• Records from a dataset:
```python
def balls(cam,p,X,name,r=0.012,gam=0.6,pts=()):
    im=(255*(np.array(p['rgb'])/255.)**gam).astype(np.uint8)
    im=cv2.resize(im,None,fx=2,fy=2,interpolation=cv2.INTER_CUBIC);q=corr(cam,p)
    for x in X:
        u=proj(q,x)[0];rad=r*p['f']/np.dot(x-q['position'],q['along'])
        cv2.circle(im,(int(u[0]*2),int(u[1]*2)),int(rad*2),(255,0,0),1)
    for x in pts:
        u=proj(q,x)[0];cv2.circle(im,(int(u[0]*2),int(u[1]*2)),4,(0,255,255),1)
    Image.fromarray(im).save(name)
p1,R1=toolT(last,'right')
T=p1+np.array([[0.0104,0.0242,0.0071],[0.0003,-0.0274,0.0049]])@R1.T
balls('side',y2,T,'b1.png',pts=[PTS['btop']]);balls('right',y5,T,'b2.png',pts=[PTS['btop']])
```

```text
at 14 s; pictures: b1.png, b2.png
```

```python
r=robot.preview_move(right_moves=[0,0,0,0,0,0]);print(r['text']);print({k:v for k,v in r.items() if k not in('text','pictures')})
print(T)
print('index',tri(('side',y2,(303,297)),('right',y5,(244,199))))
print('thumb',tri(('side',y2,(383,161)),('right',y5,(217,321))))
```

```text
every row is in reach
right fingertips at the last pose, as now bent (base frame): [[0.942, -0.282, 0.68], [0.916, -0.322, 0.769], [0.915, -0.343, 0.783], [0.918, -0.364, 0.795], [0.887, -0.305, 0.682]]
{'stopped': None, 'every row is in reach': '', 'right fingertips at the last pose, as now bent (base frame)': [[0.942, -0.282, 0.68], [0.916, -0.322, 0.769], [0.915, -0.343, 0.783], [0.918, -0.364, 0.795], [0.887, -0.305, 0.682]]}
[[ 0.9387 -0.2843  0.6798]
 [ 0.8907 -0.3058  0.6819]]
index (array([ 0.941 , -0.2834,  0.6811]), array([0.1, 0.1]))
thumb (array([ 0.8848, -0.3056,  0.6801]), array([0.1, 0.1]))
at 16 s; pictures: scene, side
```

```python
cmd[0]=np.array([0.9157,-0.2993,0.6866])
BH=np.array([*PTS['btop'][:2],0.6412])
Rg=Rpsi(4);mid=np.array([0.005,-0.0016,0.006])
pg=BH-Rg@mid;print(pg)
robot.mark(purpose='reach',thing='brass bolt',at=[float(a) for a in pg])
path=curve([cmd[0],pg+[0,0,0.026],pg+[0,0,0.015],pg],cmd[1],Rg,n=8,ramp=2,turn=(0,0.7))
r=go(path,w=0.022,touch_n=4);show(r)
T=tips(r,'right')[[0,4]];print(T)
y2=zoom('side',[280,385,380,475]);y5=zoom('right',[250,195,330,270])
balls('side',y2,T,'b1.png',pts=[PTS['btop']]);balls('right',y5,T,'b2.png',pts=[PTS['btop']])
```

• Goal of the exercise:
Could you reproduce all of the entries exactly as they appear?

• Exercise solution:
```python
def balls(cam,p,X,name,r=0.012,gam=0.6,pts=()):
    im=(255*(np.array(p['rgb'])/255.)**gam).astype(np.uint8)
    im=cv2.resize(im,None,fx=2,fy=2,interpolation=cv2.INTER_CUBIC);q=corr(cam,p)
    for x in X:
        u=proj(q,x)[0];rad=r*p['f']/np.dot(x-q['position'],q['along'])
        cv2.circle(im,(int(u[0]*2),int(u[1]*2)),int(rad*2),(255,0,0),1)
    for x in pts:
        u=proj(q,x)[0];cv2.circle(im,(int(u[0]*2),int(u[1]*2)),4,(0,255,255),1)
    Image.fromarray(im).save(name)
p1,R1=toolT(last,'right')
T=p1+np.array([[0.0104,0.0242,0.0071],[0.0003,-0.0274,0.0049]])@R1.T
balls('side',y2,T,'b1.png',pts=[PTS['btop']]);balls('right',y5,T,'b2.png',pts=[PTS['btop']])
```

```text
at 14 s; pictures: b1.png, b2.png
```

```python
r=robot.preview_move(right_moves=[0,0,0,0,0,0]);print(r['text']);print({k:v for k,v in r.items() if k not in('text','pictures')})
print(T)
print('index',tri(('side',y2,(303,297)),('right',y5,(244,199))))
print('thumb',tri(('side',y2,(383,161)),('right',y5,(217,321))))
```

```text
every row is in reach
right fingertips at the last pose, as now bent (base frame): [[0.942, -0.282, 0.68], [0.916, -0.322, 0.769], [0.915, -0.343, 0.783], [0.918, -0.364, 0.795], [0.887, -0.305, 0.682]]
{'stopped': None, 'every row is in reach': '', 'right fingertips at the last pose, as now bent (base frame)': [[0.942, -0.282, 0.68], [0.916, -0.322, 0.769], [0.915, -0.343, 0.783], [0.918, -0.364, 0.795], [0.887, -0.305, 0.682]]}
[[ 0.9387 -0.2843  0.6798]
 [ 0.8907 -0.3058  0.6819]]
index (array([ 0.941 , -0.2834,  0.6811]), array([0.1, 0.1]))
thumb (array([ 0.8848, -0.3056,  0.6801]), array([0.1, 0.1]))
at 16 s; pictures: scene, side
```

```python
cmd[0]=np.array([0.9157,-0.2993,0.6866])
BH=np.array([*PTS['btop'][:2],0.6412])
Rg=Rpsi(4);mid=np.array([0.005,-0.0016,0.006])
pg=BH-Rg@mid;print(pg)
robot.mark(purpose='reach',thing='brass bolt',at=[float(a) for a in pg])
path=curve([cmd[0],pg+[0,0,0.026],pg+[0,0,0.015],pg],cmd[1],Rg,n=8,ramp=2,turn=(0,0.7))
r=go(path,w=0.022,touch_n=4);show(r)
T=tips(r,'right')[[0,4]];print(T)
y2=zoom('side',[280,385,380,475]);y5=zoom('right',[250,195,330,270])
balls('side',y2,T,'b1.png',pts=[PTS['btop']]);balls('right',y5,T,'b2.png',pts=[PTS['btop']])
```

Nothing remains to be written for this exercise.